Todo lo contado es público. También que Pablo es sobrino del mítico José Manuel Ibar Azpiazu. Urtain. Llamado así por el nombre del caserío familiar de Ibañarrieta, Zestoa. No tuvo un buen final. El gran boxeador y mejor harrijasotzaile, según Perurena, se tiraba por la ventana el 21 de Julio de 1992, en Madrid. Dos años antes del inicio del calvario de su sobrino al otro lado del charco. Pero hay otra fecha que no conoce casi nadie y que es vital en este caso. Julio de 1980. No tengo claro el día. Pero sí los protagonistas. José Luis y Maite. Él de Bilbao. Ella de Galdakao. Casados, cuatro hijos y un problema. El de José Luis y su corazón que le había llevado hasta Houston para ser operado a corazón abierto. La cosa salió bien y tiempo después abandonaron el Methodist Hospital, con la idea de descansar en Florida, volver para la revisión y regresar a Bilbao. Ambos estaban felices. Desde entonces, Maite no puede evitar recordar aquellos años al escuchar a Julio Iglesias. El cantante arrasaba en Florida. Música celestial para una pareja que había vivido tiempos inciertos. El caso es que, paseando por Miami, encontraron un restaurante vasco. Lo regentaba un matrimonio. Los días fueron pasando. Y entre dueños y clientes surgió una buena relación. Tanta, que un buen día la pareja del restaurante les pidió un favor inesperado. Que se llevaran a su hijo a Bilbao.
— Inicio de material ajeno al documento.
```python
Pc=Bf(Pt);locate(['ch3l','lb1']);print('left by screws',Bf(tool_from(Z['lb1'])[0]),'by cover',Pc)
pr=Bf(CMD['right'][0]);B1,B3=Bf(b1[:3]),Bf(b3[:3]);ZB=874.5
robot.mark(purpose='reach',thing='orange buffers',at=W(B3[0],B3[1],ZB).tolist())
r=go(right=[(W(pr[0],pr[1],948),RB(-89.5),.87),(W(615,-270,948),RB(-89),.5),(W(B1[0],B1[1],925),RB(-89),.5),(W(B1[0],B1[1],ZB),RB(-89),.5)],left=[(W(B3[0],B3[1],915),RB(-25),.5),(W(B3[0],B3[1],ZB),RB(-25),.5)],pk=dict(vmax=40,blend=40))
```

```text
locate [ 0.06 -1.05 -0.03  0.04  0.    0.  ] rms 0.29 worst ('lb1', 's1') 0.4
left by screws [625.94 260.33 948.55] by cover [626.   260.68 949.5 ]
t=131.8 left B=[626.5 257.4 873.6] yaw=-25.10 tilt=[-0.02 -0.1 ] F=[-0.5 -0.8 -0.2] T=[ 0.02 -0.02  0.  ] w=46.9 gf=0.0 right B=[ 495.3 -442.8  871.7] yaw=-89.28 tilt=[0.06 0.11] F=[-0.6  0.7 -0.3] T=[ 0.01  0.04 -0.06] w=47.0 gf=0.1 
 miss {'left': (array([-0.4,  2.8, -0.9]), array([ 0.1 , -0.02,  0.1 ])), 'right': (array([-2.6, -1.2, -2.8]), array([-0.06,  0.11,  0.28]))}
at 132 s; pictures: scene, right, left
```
Creían oportuno que cambiara de aires. EE UU no era tan tranquila tierra como la vieja Europa. Hay intuiciones que no deberíamos dejar pasar. Aquella familia eran los Ibar. Y el niño, de 8 años, Pablo.
El caso siempre fue tortuoso. Tiene más lagunas que Ruidera. Para empezar, el abogado de oficio que le tocó en el primer juicio ha reconocido que hizo una mala defensa, se encontraba enfermo y pasó lo que pasó. Por otro lado, expertos juristas hablan de irregularidades procesales. Ninguna de las pruebas de ADN, huellas y pelos, realizadas en el lugar del crimen, corresponden a Pablo. La principal prueba es una imagen de malísima calidad extraída del vídeo que grabó el crimen y que, posteriormente, fue manipulada. Todo ello, resultaría exculpatorio en cualquier lugar.
Menos en EE UU. Conste que aquí vemos sentencias como para borrarse de este mundo, pero al menos no te limpian el forro con inyección letal, horca o silla eléctrica. Pablo no será ejecutado. Pero se enfrenta a cadena perpetua. Sus abogados recurrirán y los años pasarán. Aunque eso, a estas alturas, casi se me antoja lo de menos. Lo peor es que al final, la ecuación del espacio-tiempo le ha dado como resultado que su vida sea un drama carcelario envuelto en color naranja. Por eso Maite me cuenta la historia y derrama una lágrima mientras vemos a Pablo en televisión. Al final no trajeron al niño porque los padres no pudieron conseguir los malditos papeles a tiempo. Y Pablo se quedó en Miami. Por eso cree ella que su destino podría ser otro. Yo le digo que no se martirice, que la vida es así. Maite es mi suegra. Por eso la historia. Por eso la pena.